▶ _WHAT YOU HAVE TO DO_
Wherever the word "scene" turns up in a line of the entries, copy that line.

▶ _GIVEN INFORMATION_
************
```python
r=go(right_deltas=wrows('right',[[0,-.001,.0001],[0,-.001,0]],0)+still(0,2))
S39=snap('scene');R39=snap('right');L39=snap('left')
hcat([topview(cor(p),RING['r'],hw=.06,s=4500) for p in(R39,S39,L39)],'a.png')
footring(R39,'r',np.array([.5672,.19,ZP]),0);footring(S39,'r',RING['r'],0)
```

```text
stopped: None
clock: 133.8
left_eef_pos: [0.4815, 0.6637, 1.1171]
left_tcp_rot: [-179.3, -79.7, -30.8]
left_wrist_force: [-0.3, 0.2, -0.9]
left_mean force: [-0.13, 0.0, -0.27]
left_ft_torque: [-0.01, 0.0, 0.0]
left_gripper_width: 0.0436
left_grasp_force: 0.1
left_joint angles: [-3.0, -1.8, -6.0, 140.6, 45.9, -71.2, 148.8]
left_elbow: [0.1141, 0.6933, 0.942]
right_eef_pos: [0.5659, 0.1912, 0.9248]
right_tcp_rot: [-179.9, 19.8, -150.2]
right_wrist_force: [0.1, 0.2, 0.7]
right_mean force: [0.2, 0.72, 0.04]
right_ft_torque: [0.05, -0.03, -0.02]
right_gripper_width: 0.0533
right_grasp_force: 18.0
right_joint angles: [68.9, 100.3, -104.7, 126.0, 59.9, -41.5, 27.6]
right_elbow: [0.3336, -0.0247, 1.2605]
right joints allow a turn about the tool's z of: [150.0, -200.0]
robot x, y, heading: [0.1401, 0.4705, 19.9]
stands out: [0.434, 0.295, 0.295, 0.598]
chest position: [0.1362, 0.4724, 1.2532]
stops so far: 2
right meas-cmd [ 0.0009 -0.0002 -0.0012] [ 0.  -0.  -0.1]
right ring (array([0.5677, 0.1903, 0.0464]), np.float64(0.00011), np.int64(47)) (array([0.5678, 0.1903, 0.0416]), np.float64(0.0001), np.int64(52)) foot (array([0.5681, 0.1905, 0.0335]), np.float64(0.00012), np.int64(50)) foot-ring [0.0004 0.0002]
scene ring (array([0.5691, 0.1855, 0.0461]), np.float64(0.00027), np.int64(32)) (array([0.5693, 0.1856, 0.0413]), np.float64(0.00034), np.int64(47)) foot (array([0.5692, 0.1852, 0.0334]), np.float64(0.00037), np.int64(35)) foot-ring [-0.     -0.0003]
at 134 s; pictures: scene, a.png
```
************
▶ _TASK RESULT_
S39=snap('scene');R39=snap('right');L39=snap('left')
scene ring (array([0.5691, 0.1855, 0.0461]), np.float64(0.00027), np.int64(32)) (array([0.5693, 0.1856, 0.0413]), np.float64(0.00034), np.int64(47)) foot (array([0.5692, 0.1852, 0.0334]), np.float64(0.00037), np.int64(35)) foot-ring [-0.     -0.0003]
at 134 s; pictures: scene, a.png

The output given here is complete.